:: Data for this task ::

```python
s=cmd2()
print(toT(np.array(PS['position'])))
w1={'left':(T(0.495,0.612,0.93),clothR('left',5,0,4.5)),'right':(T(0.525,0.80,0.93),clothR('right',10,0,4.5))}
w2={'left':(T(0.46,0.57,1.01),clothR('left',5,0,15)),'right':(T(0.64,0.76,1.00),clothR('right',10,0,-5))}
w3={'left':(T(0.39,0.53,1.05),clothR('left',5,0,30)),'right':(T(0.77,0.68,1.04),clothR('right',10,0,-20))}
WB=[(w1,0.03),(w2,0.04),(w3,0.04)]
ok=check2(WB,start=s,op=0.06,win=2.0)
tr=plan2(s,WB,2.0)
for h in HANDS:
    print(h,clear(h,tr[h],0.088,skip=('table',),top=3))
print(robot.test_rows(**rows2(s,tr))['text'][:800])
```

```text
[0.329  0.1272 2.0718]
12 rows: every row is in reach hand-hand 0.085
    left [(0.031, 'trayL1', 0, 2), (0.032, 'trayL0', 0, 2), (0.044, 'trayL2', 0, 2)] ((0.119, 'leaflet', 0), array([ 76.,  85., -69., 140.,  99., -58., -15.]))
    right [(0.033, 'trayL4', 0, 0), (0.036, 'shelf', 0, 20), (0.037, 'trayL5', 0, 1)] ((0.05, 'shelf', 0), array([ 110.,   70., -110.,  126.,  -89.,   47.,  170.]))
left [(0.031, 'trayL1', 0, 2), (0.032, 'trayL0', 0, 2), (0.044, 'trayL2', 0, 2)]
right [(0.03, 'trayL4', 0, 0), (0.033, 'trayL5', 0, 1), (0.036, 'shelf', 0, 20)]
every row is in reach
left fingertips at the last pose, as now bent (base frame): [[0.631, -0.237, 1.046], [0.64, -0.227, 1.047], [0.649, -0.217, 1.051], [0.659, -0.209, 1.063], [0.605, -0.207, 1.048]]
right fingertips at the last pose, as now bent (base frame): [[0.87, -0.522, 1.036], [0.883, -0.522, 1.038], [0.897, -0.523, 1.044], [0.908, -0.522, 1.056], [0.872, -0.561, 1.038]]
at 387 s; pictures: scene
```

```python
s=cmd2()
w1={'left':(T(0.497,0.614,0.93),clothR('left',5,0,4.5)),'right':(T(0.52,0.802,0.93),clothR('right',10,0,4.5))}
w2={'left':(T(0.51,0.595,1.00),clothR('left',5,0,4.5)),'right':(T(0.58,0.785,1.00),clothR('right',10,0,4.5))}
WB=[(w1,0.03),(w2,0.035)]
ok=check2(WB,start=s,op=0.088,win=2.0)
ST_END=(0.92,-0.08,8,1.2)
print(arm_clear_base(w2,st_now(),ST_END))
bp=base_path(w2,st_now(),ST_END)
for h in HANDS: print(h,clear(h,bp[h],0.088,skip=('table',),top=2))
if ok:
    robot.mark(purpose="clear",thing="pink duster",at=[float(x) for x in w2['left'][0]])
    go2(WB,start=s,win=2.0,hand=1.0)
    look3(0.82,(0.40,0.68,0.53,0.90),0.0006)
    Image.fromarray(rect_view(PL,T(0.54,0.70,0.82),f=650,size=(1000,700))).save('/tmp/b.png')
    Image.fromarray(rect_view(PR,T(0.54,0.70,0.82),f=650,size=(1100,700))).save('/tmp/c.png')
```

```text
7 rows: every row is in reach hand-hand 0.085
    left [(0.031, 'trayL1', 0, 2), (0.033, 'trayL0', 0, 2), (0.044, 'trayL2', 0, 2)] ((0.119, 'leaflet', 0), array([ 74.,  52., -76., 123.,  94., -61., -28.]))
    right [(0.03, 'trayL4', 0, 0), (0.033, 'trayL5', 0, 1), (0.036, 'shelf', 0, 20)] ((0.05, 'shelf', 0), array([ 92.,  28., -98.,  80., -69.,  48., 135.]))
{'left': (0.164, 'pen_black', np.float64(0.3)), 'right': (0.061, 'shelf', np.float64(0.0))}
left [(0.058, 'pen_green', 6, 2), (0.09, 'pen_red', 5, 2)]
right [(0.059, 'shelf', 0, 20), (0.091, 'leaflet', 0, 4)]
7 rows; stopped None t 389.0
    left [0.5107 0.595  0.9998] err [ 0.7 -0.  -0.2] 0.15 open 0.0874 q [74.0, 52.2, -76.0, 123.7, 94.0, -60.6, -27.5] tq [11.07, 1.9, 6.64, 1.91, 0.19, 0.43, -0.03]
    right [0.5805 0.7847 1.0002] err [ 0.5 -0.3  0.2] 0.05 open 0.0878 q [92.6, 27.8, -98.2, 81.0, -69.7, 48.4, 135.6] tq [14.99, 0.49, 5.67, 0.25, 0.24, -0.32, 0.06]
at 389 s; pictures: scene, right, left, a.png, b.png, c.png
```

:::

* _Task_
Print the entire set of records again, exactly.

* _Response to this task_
```python
s=cmd2()
print(toT(np.array(PS['position'])))
w1={'left':(T(0.495,0.612,0.93),clothR('left',5,0,4.5)),'right':(T(0.525,0.80,0.93),clothR('right',10,0,4.5))}
w2={'left':(T(0.46,0.57,1.01),clothR('left',5,0,15)),'right':(T(0.64,0.76,1.00),clothR('right',10,0,-5))}
w3={'left':(T(0.39,0.53,1.05),clothR('left',5,0,30)),'right':(T(0.77,0.68,1.04),clothR('right',10,0,-20))}
WB=[(w1,0.03),(w2,0.04),(w3,0.04)]
ok=check2(WB,start=s,op=0.06,win=2.0)
tr=plan2(s,WB,2.0)
for h in HANDS:
    print(h,clear(h,tr[h],0.088,skip=('table',),top=3))
print(robot.test_rows(**rows2(s,tr))['text'][:800])
```

```text
[0.329  0.1272 2.0718]
12 rows: every row is in reach hand-hand 0.085
    left [(0.031, 'trayL1', 0, 2), (0.032, 'trayL0', 0, 2), (0.044, 'trayL2', 0, 2)] ((0.119, 'leaflet', 0), array([ 76.,  85., -69., 140.,  99., -58., -15.]))
    right [(0.033, 'trayL4', 0, 0), (0.036, 'shelf', 0, 20), (0.037, 'trayL5', 0, 1)] ((0.05, 'shelf', 0), array([ 110.,   70., -110.,  126.,  -89.,   47.,  170.]))
left [(0.031, 'trayL1', 0, 2), (0.032, 'trayL0', 0, 2), (0.044, 'trayL2', 0, 2)]
right [(0.03, 'trayL4', 0, 0), (0.033, 'trayL5', 0, 1), (0.036, 'shelf', 0, 20)]
every row is in reach
left fingertips at the last pose, as now bent (base frame): [[0.631, -0.237, 1.046], [0.64, -0.227, 1.047], [0.649, -0.217, 1.051], [0.659, -0.209, 1.063], [0.605, -0.207, 1.048]]
right fingertips at the last pose, as now bent (base frame): [[0.87, -0.522, 1.036], [0.883, -0.522, 1.038], [0.897, -0.523, 1.044], [0.908, -0.522, 1.056], [0.872, -0.561, 1.038]]
at 387 s; pictures: scene
```

```python
s=cmd2()
w1={'left':(T(0.497,0.614,0.93),clothR('left',5,0,4.5)),'right':(T(0.52,0.802,0.93),clothR('right',10,0,4.5))}
w2={'left':(T(0.51,0.595,1.00),clothR('left',5,0,4.5)),'right':(T(0.58,0.785,1.00),clothR('right',10,0,4.5))}
WB=[(w1,0.03),(w2,0.035)]
ok=check2(WB,start=s,op=0.088,win=2.0)
ST_END=(0.92,-0.08,8,1.2)
print(arm_clear_base(w2,st_now(),ST_END))
bp=base_path(w2,st_now(),ST_END)
for h in HANDS: print(h,clear(h,bp[h],0.088,skip=('table',),top=2))
if ok:
    robot.mark(purpose="clear",thing="pink duster",at=[float(x) for x in w2['left'][0]])
    go2(WB,start=s,win=2.0,hand=1.0)
    look3(0.82,(0.40,0.68,0.53,0.90),0.0006)
    Image.fromarray(rect_view(PL,T(0.54,0.70,0.82),f=650,size=(1000,700))).save('/tmp/b.png')
    Image.fromarray(rect_view(PR,T(0.54,0.70,0.82),f=650,size=(1100,700))).save('/tmp/c.png')
```

```text
7 rows: every row is in reach hand-hand 0.085
    left [(0.031, 'trayL1', 0, 2), (0.033, 'trayL0', 0, 2), (0.044, 'trayL2', 0, 2)] ((0.119, 'leaflet', 0), array([ 74.,  52., -76., 123.,  94., -61., -28.]))
    right [(0.03, 'trayL4', 0, 0), (0.033, 'trayL5', 0, 1), (0.036, 'shelf', 0, 20)] ((0.05, 'shelf', 0), array([ 92.,  28., -98.,  80., -69.,  48., 135.]))
{'left': (0.164, 'pen_black', np.float64(0.3)), 'right': (0.061, 'shelf', np.float64(0.0))}
left [(0.058, 'pen_green', 6, 2), (0.09, 'pen_red', 5, 2)]
right [(0.059, 'shelf', 0, 20), (0.091, 'leaflet', 0, 4)]
7 rows; stopped None t 389.0
    left [0.5107 0.595  0.9998] err [ 0.7 -0.  -0.2] 0.15 open 0.0874 q [74.0, 52.2, -76.0, 123.7, 94.0, -60.6, -27.5] tq [11.07, 1.9, 6.64, 1.91, 0.19, 0.43, -0.03]
    right [0.5805 0.7847 1.0002] err [ 0.5 -0.3  0.2] 0.05 open 0.0878 q [92.6, 27.8, -98.2, 81.0, -69.7, 48.4, 135.6] tq [14.99, 0.49, 5.67, 0.25, 0.24, -0.32, 0.06]
at 389 s; pictures: scene, right, left, a.png, b.png, c.png
```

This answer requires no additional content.